Строганов вдруг почувствовал, что его резоны — не причинять беспокойства и не рушить благопристойное существование — глупы, надуманны и нелепы. А главное, что осознать это он должен был много лет назад, в весенний пасхальный день, когда впервые увидел Юлию Осиповну в роли княгини Паскевич. Эта чудовищная ошибка отняла у них множество лет. Конечно, жизнь не закончилась, и даже близ пятидесятилетнего рубежа Юлия сумела сохранить себя удивительно и готова состязаться с сорокалетними, но…

К ней первой вернулся рассудок, способность ставить практические вопросы.

— Ты будешь открываться остальным Строгановым?

— Нет. Я обещал Володе. Он уже носитель титула и, как видно, им дорожит.

— Да. Его безотцовщина — единственное, что имею право ставить тебе в упрёк. Себе гораздо больше. Ну чего стоило ещё год обождать! Ведь чувствовала, что не так всё просто.

— Пустое об этом говорить. Теперь мы можем быть вместе.

— Нет! — Юлия даже чуть оттолкнула его кулачками в грудь. — По законам и обычаям, я на год в трауре как княгиня Паскевич. В третий раз вдова…

— То есть ждать, как после Шишкова. Впрочем, я и так ждал столько лет. Жестокая ирония судьбы.

— Как теперь зовут вас, граф? — впервые в её голосе мелькнуло нечто похожее на иронию.

— По паспорту — мещанин Трошкин Александр Порфирьевич, — в тон ей ответил Строганов.

— Хорошо, что Александр. А фамилия…

— Не аристократическая, верно? Мне предлагали недорогое поместье в Италии, с титулом князя Сан-Донато. Подойдёт? Тогда после траура вдова Паскевич может венчаться с итальянским князем, а жить будем за границей.

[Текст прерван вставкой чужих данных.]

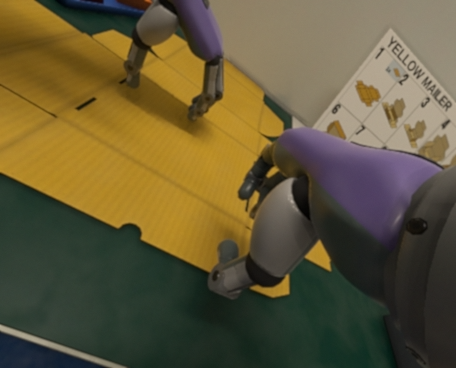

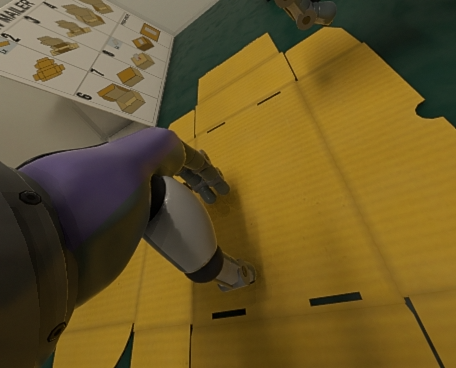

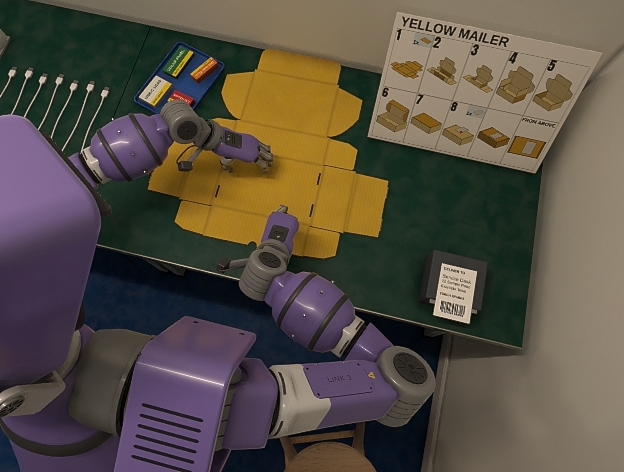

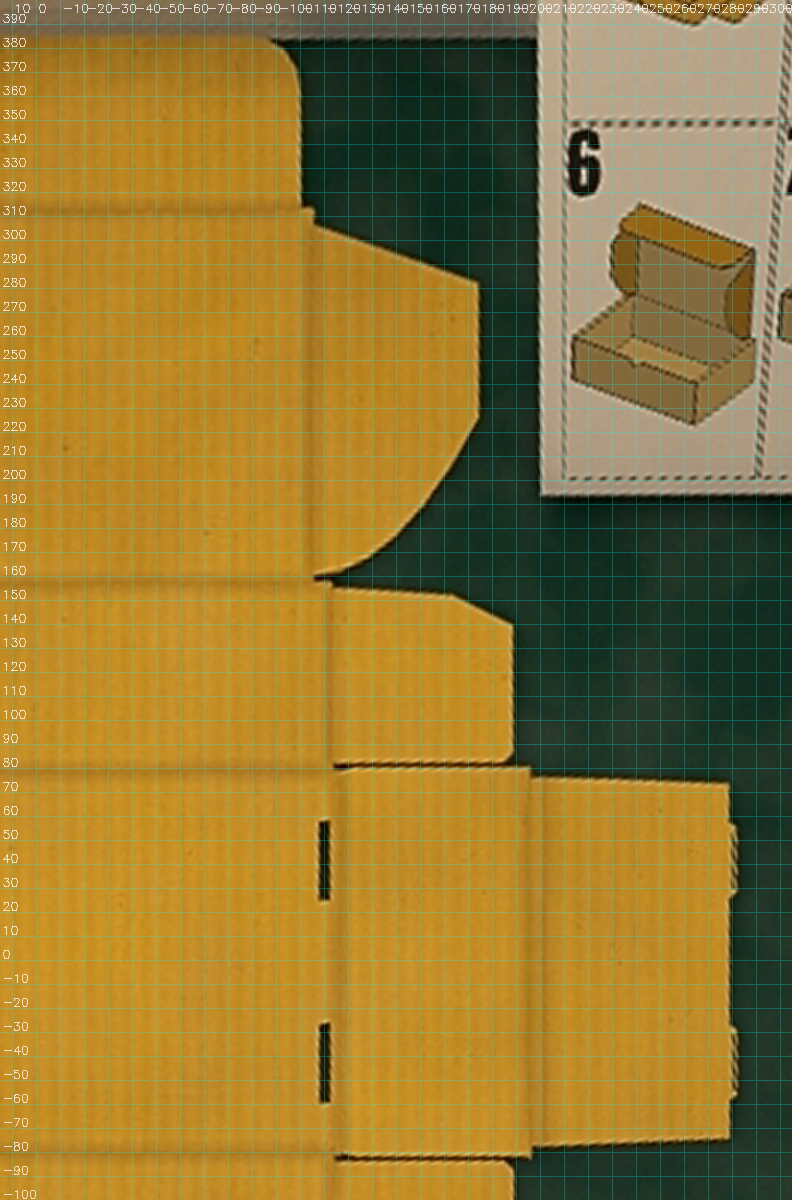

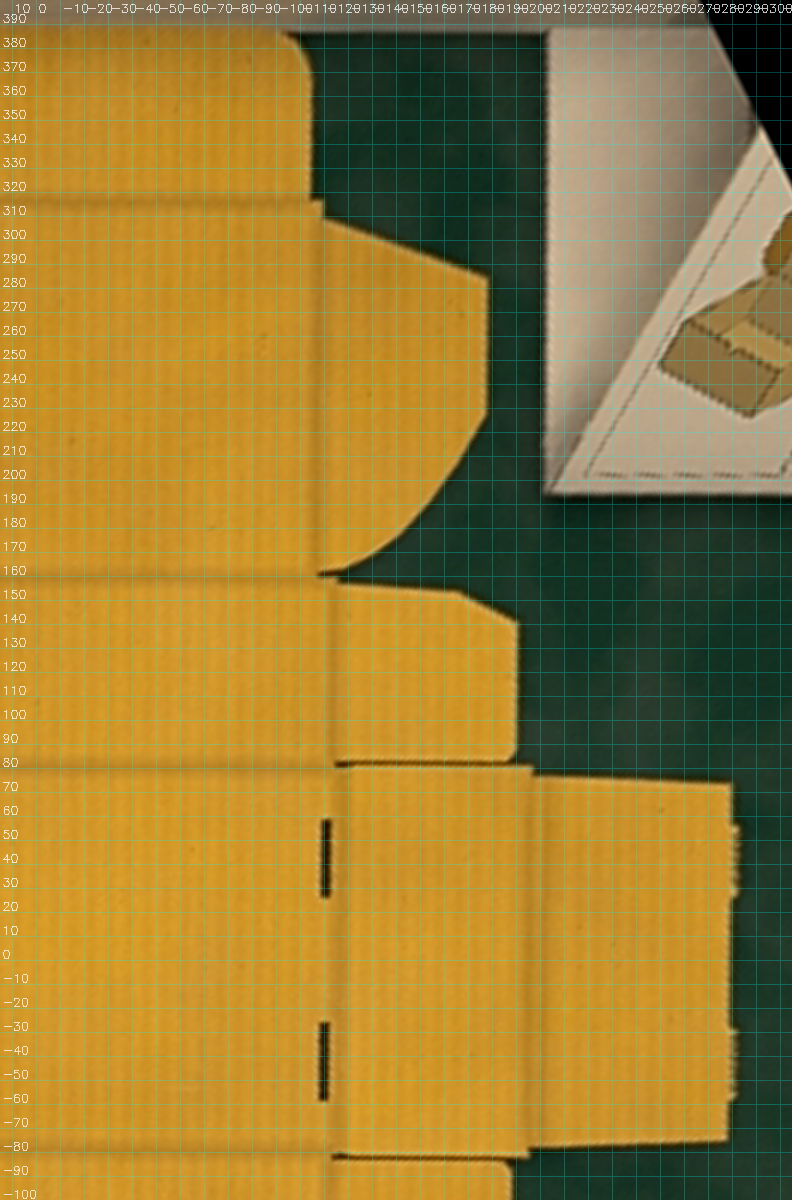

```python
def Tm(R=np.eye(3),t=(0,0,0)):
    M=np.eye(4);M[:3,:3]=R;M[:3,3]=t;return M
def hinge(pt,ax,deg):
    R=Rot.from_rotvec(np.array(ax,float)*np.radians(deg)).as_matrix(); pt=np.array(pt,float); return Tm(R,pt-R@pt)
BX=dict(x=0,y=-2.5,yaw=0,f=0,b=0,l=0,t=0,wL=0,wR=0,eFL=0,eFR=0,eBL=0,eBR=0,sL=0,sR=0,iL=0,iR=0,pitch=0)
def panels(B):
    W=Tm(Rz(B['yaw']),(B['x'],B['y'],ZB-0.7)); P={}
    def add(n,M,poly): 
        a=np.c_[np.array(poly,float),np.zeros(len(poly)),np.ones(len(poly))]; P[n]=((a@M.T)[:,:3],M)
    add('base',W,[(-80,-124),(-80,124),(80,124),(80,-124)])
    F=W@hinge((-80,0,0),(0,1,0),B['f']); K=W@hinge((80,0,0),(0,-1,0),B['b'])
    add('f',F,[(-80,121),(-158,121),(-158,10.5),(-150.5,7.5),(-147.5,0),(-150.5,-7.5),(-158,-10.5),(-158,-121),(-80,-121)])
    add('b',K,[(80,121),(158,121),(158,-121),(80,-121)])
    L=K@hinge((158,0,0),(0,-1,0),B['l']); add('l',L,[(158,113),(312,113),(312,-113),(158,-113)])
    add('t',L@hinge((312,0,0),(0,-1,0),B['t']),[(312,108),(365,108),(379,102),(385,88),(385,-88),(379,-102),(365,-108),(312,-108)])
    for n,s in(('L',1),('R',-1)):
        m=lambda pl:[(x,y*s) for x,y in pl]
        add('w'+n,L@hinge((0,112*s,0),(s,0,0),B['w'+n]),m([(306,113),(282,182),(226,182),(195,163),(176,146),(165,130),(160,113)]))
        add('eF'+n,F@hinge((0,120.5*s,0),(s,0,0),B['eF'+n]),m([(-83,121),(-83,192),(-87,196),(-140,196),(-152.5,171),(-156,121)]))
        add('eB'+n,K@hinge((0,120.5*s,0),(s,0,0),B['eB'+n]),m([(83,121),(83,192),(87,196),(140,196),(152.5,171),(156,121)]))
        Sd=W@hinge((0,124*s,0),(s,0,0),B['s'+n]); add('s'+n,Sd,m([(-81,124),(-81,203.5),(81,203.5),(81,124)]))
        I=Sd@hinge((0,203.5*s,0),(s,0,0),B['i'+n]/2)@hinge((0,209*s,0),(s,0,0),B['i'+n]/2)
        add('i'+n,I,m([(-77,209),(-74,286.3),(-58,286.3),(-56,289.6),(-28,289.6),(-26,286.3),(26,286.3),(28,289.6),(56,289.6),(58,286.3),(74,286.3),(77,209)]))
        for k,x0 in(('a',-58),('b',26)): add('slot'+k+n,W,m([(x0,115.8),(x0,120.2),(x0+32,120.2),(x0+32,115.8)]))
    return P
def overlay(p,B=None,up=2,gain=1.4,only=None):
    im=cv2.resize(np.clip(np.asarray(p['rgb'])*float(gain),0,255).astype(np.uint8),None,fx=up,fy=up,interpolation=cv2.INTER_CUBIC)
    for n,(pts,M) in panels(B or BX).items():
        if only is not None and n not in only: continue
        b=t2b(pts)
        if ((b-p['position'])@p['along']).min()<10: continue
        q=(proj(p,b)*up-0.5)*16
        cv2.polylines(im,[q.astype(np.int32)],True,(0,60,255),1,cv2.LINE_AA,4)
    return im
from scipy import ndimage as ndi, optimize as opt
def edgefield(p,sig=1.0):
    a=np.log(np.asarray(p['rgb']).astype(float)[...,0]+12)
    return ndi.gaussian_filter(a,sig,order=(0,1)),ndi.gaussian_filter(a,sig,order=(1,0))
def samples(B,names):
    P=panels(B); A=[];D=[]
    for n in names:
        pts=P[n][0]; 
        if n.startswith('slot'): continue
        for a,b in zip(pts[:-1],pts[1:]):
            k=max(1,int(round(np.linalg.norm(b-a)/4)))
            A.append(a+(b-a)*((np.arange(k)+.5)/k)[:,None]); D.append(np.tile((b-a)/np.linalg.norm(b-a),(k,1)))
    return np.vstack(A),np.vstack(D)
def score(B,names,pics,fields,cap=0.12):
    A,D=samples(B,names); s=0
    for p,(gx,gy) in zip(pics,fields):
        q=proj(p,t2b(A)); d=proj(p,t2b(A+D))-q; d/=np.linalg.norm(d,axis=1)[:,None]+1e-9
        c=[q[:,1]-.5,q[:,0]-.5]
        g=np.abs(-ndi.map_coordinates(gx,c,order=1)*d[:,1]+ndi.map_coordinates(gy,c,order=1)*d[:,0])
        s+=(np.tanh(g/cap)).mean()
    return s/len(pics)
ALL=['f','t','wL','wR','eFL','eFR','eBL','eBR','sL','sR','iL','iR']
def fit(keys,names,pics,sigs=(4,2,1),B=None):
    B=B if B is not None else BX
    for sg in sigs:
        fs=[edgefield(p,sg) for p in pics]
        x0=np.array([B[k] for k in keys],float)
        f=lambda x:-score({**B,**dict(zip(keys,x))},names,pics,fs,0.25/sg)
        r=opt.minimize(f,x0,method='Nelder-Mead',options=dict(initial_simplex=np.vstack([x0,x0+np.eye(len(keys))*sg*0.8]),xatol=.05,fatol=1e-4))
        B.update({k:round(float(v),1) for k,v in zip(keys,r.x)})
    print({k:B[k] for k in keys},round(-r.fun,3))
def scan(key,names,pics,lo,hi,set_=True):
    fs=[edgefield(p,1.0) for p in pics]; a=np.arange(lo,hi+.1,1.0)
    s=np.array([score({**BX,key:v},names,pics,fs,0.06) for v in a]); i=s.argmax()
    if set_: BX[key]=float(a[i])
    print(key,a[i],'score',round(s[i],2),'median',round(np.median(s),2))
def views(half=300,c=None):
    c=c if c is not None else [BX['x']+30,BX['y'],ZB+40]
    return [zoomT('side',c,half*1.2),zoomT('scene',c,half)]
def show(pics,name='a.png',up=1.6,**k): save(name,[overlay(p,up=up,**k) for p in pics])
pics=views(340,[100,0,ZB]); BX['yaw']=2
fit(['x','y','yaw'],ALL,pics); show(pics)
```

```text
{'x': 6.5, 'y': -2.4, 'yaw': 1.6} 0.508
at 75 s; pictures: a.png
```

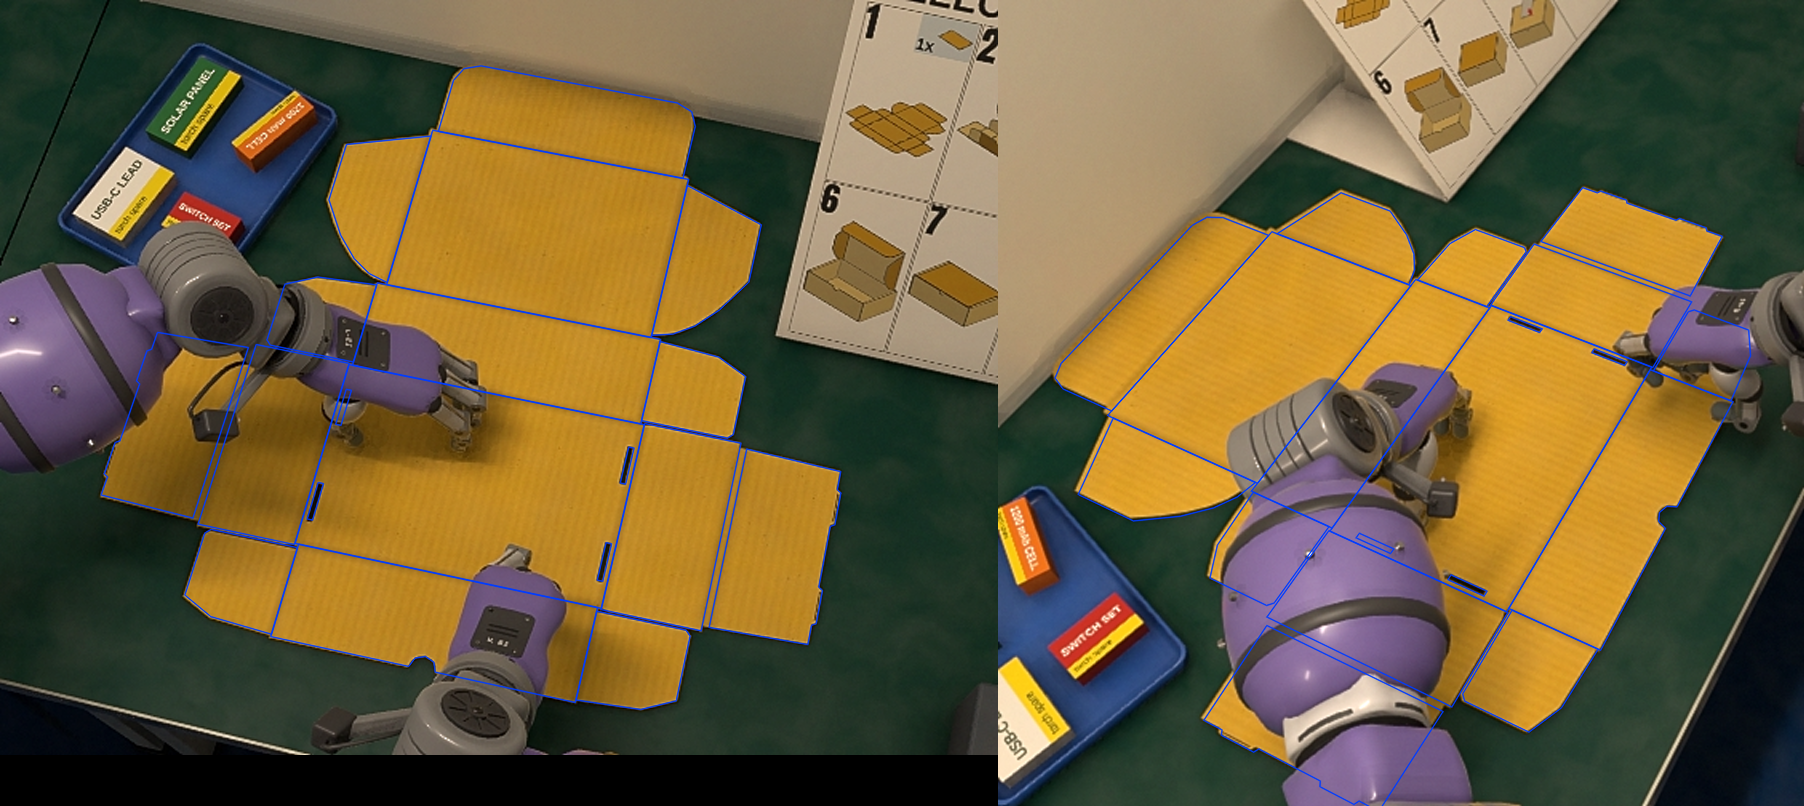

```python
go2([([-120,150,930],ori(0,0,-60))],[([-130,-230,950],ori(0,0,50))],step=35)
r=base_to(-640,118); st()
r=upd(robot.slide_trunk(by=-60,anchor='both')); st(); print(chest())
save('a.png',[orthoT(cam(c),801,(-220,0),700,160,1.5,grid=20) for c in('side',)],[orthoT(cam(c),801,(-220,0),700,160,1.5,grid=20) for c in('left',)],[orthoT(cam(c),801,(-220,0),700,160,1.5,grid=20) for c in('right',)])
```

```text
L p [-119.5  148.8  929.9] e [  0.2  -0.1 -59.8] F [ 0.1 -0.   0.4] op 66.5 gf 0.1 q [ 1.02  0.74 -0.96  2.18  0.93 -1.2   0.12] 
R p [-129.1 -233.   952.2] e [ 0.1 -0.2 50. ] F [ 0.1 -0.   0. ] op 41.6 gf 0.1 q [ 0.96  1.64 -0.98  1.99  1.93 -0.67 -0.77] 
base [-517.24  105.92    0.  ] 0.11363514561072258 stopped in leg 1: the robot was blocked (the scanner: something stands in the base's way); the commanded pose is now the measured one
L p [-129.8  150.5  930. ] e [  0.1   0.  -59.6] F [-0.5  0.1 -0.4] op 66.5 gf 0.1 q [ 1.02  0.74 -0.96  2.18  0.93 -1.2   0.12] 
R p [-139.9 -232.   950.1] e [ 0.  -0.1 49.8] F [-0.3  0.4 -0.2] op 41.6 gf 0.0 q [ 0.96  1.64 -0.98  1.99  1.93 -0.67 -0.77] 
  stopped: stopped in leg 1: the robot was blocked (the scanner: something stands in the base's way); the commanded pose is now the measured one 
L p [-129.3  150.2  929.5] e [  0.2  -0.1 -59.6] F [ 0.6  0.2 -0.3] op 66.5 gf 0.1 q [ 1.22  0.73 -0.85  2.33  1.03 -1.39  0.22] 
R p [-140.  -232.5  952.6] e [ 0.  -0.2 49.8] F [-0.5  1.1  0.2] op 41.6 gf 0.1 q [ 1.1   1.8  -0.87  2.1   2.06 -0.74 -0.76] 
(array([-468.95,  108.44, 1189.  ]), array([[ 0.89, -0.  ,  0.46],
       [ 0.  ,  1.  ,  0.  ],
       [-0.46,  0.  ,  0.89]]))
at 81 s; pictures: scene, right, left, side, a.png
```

— Увы. Я не могу с тобой идти ни в церковь, ни в костёл, ибо венчаны мы перед Богом, — губы, не утратившие ещё яркость, тронула улыбка. Потом она повторила слова сына, только теперь они прозвучали мажорно, а не как отречение отпрыска от отца. — Сela ne tire pas à consequence. Мы что-нибудь придумаем. Главное, что ты жив.

Она упорхнула, авантажная даже в траурном уборе, исполнять обязанности вдовы, внезапно переставшей кручиниться. Строганов проводил сына на вокзал. Ему показалось, что в глазах Владимира, ставшего на подножку и обернувшегося, мелькнула какая-то искра. Словно он вздумал что-то сказать и промолчал.

Александр Павлович пару раз и не надолго встретился с Юлией, затем уехал, обещая скоро вернуться. На этот раз он сдержал слово.